Novavax’s vaccine is the first protein-based COVID vaccine authorized in the U.S.

According to the company, its vaccine uses the same protein-based technology that is used in flu shots and could be the first time a more traditional vaccine is used to fight COVID-19.

It is different than the mRNA technology that Pfizer and Moderna use.

Novavax contains an inactive protein that a person’s body believes is the coronavirus.
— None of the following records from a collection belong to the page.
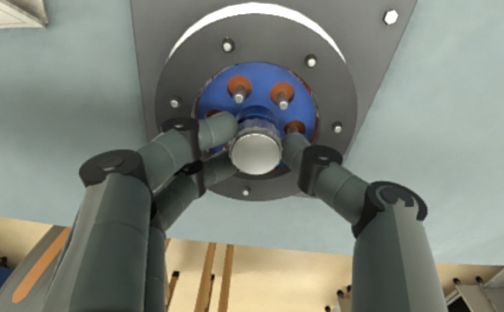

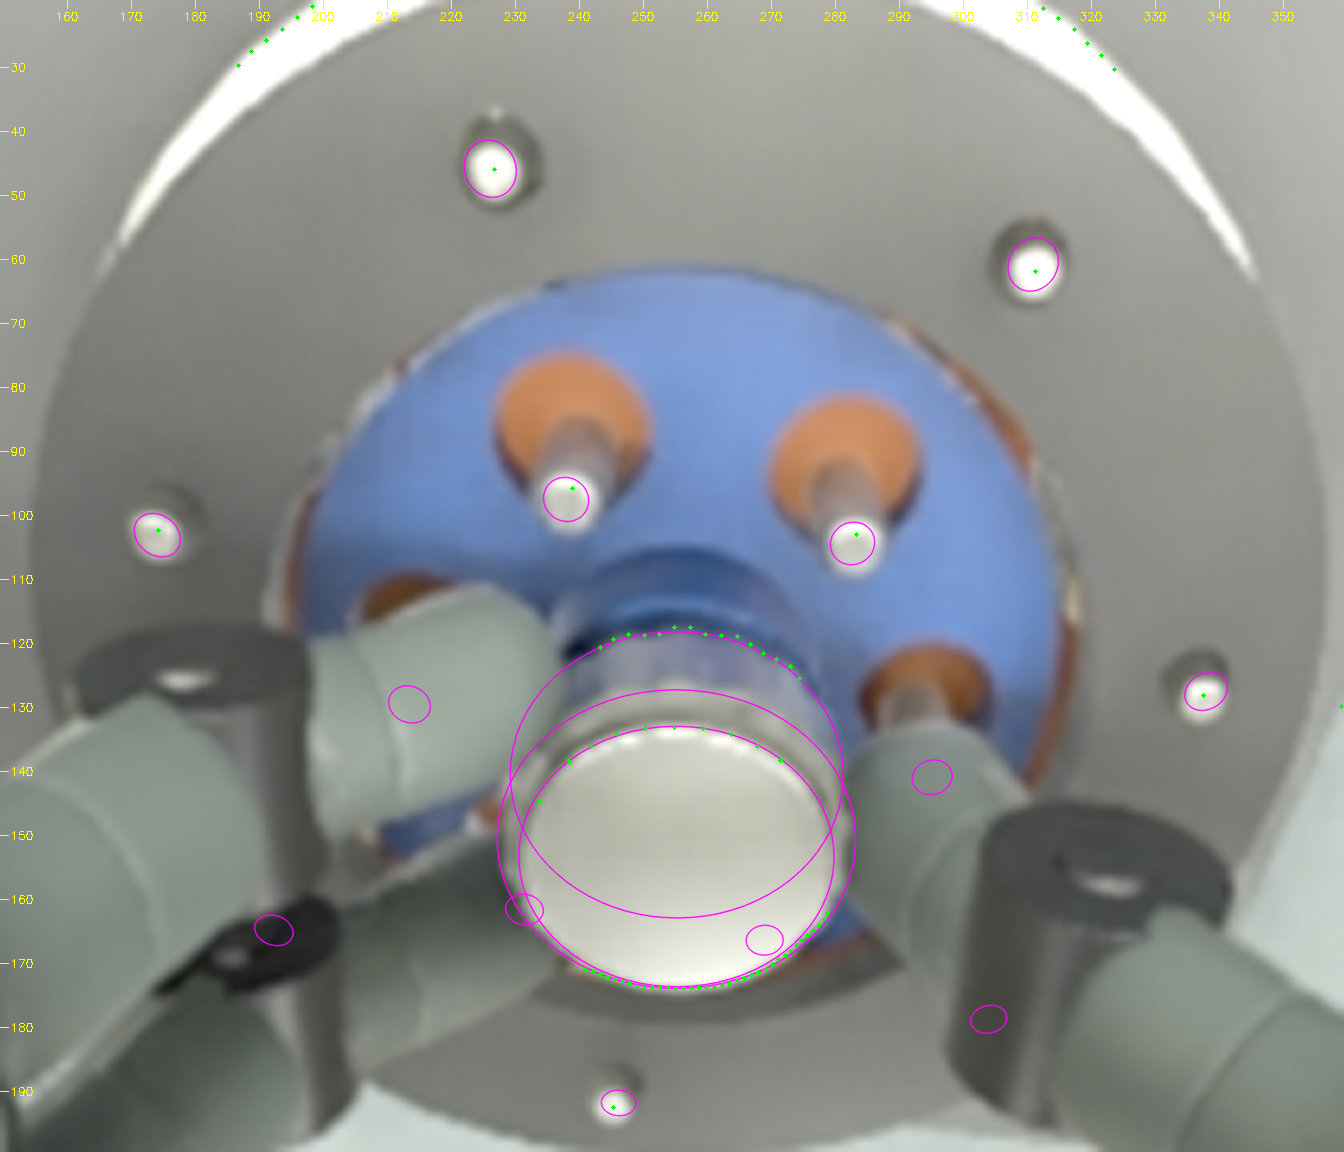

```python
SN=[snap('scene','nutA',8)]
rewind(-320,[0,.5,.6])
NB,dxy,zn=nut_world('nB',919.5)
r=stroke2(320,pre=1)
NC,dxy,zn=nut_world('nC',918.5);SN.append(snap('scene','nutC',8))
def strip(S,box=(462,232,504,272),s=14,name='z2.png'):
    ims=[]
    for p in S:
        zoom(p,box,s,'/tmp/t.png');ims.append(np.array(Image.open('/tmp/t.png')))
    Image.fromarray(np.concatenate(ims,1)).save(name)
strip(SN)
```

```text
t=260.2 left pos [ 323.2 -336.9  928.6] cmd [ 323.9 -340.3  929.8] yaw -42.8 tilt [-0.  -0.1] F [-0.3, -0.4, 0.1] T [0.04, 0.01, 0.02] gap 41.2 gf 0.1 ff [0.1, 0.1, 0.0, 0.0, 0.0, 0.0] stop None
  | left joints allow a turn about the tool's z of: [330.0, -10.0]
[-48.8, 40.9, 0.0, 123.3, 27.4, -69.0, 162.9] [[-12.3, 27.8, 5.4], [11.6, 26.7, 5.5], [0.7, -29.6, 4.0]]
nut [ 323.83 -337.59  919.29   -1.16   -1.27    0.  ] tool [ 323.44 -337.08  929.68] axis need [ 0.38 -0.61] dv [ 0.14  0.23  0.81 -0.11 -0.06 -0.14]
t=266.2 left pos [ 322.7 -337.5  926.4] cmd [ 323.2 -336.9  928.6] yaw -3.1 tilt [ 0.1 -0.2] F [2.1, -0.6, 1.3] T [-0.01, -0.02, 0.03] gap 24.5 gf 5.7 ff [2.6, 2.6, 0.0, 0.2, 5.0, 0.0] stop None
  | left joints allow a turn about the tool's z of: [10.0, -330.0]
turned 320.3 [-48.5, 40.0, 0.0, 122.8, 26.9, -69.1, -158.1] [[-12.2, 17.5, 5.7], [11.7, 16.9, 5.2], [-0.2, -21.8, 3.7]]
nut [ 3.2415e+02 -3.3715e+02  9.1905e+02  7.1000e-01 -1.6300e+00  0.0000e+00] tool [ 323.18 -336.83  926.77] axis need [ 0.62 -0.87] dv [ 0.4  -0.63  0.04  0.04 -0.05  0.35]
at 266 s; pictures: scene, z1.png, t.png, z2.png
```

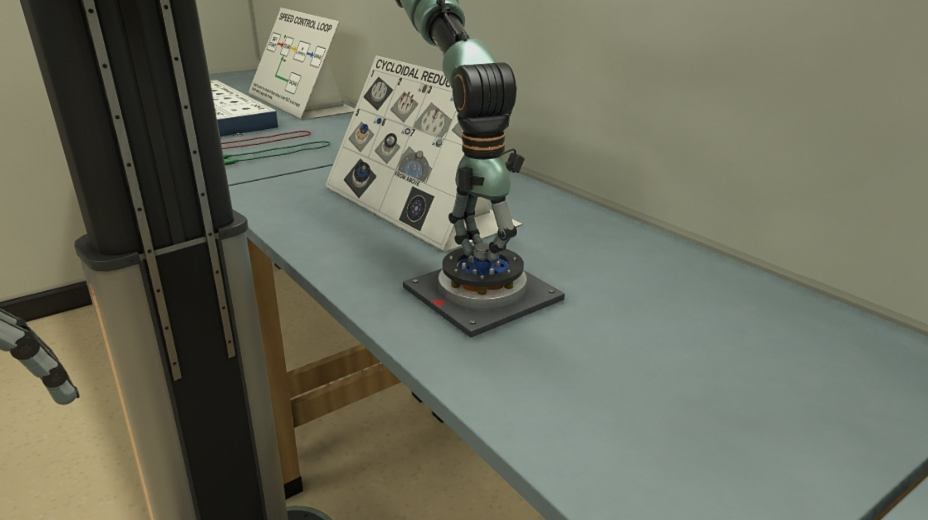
Basically, the vaccine will trick a person’s body into producing antibodies that protect the individual, precisely the same as the vaccine for influenza.

How is it different?

The Novavax COVID-19 vaccine is designed and manufactured differently than the mRNA COVID-19 vaccines.

The Novavax vaccine contains a very small amount of the SARS-CoV-2 spike protein, which elicits an immune response, combined with an adjuvant, which boosts the immune system response to the vaccine.
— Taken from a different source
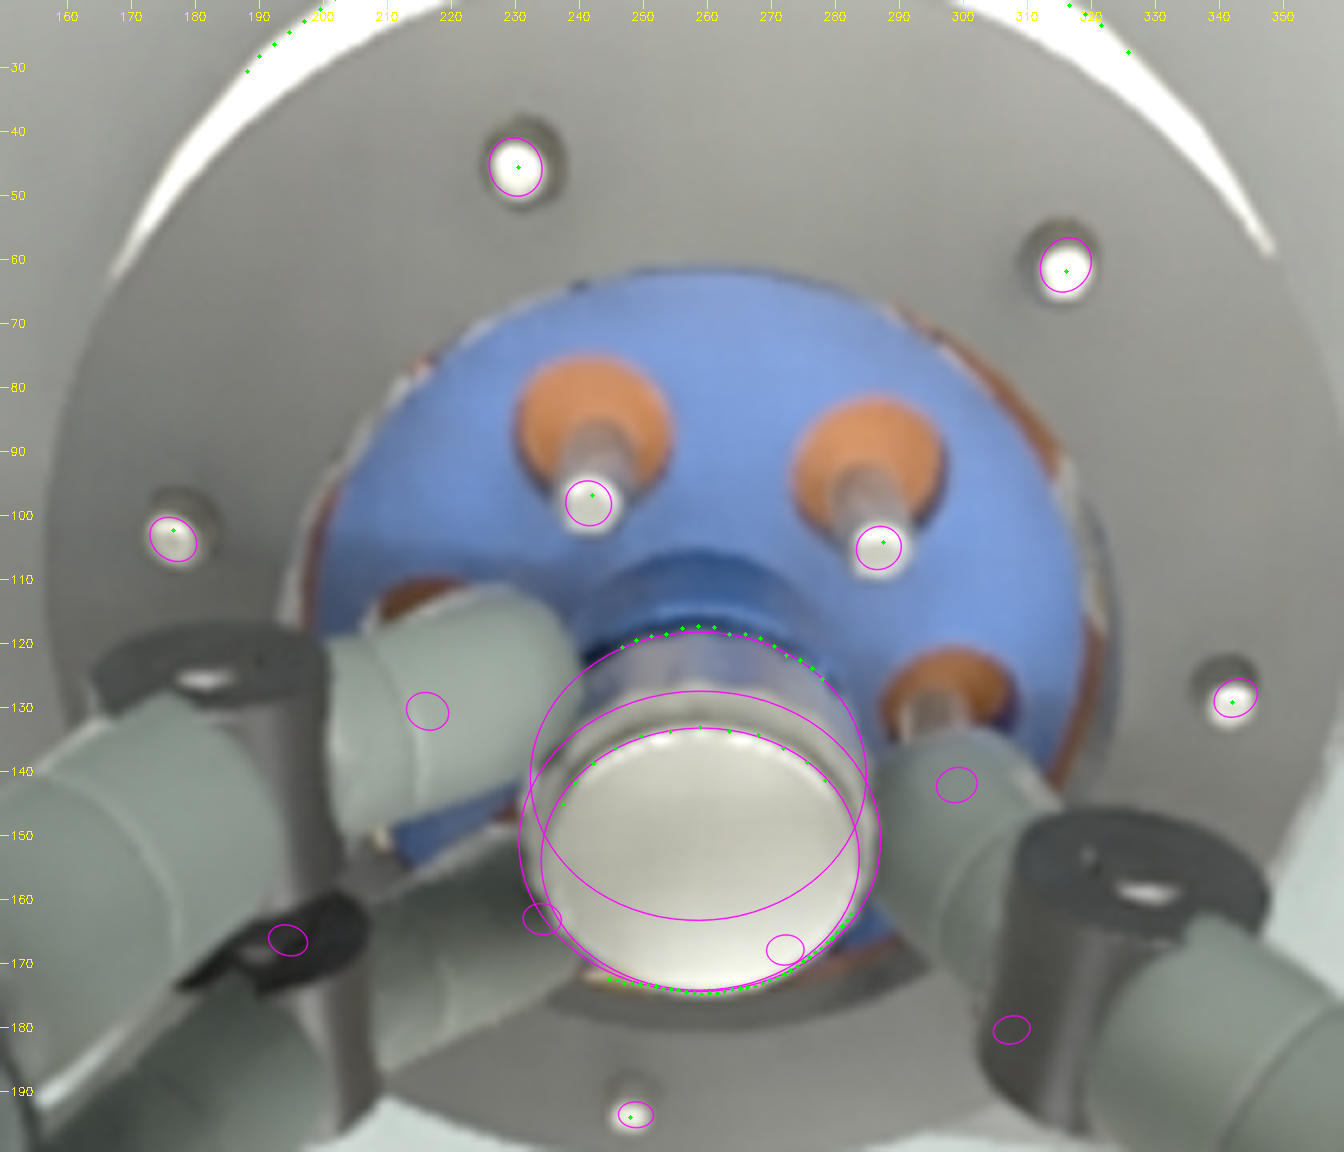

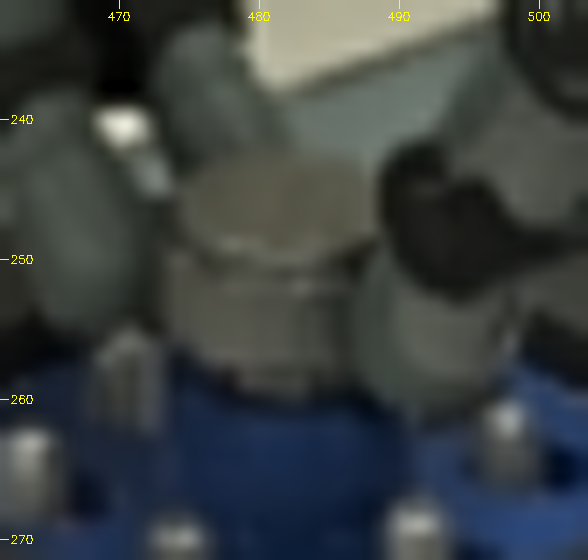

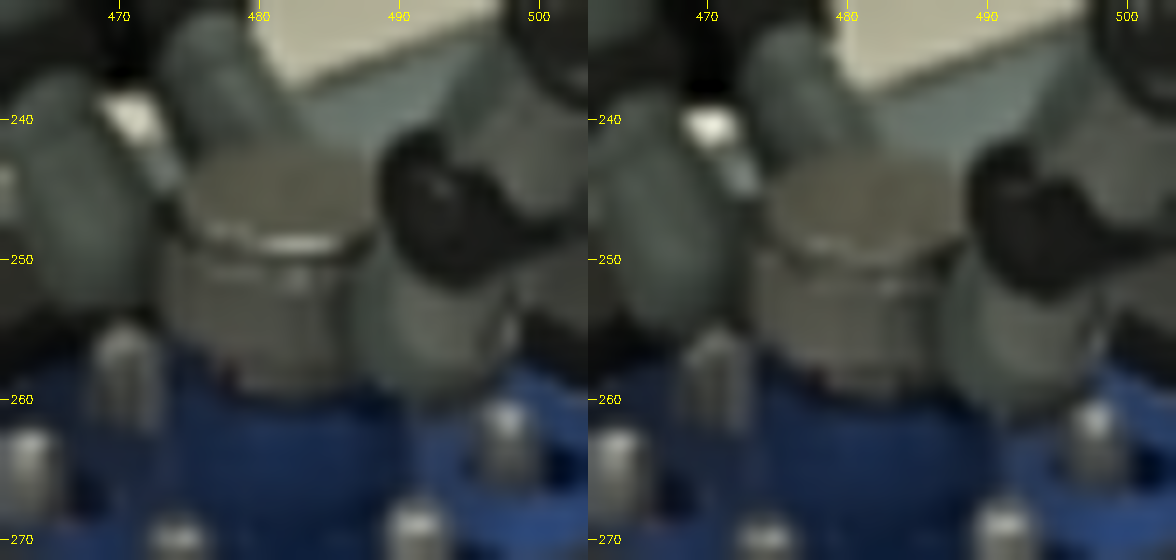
FDA-approved protein-based vaccines have been used widely for decades; examples of more recently approved vaccines that contain a purified protein combined with adjuvant include vaccines to prevent hepatitis B and whooping cough.

According to the CDC, Novavax offers a strong alternative for those who may have an allergic reaction to any component of the mRNA vaccine or have a personal preference for a vaccine not based on the mRNA technology.

According to a news release from Novavax Inc, the FDA emergency use authorization was based on data from a clinical trial called PREVENT-19, which enrolled about 30,000 participants aged 18 years and over in the U.S. and Mexico.

In the trial, the Novavax COVID-19 vaccine demonstrated 90.4% efficacy among participants 18 through 64 years of age.

“Patients and providers in the U.S. now have access to a protein-based COVID-19 vaccine backed by data that have demonstrated efficacy, safety, and tolerability,” said Karen Kotloff, M.D., professor of pediatrics, University of Maryland School of Medicine, associate director of Clinical Studies at the Center for Vaccine Development and Global Health, COVID-19 Prevention Network co-lead for the PREVENT-19 trial. “Offering more vaccine technologies and options in our vaccination portfolio, including those built upon technologies that have been successfully used for years, will hopefully help to increase our country’s vaccination rate.”

Asking residents to reconsider

The CDC estimates that between 26 million and 37 million adults haven’t gotten a single dose of any COVID-19 vaccine. For local residents in that group, state officials ask that you reconsider.

“If you’re in that group and have been waiting for a vaccine based on a different technology than those available now, we urge you to consider (this),” said Virginia’s State Vaccination Coordinator and Director of the Virginia Department of Health’s Division of Immunization Christy Gray, MPH.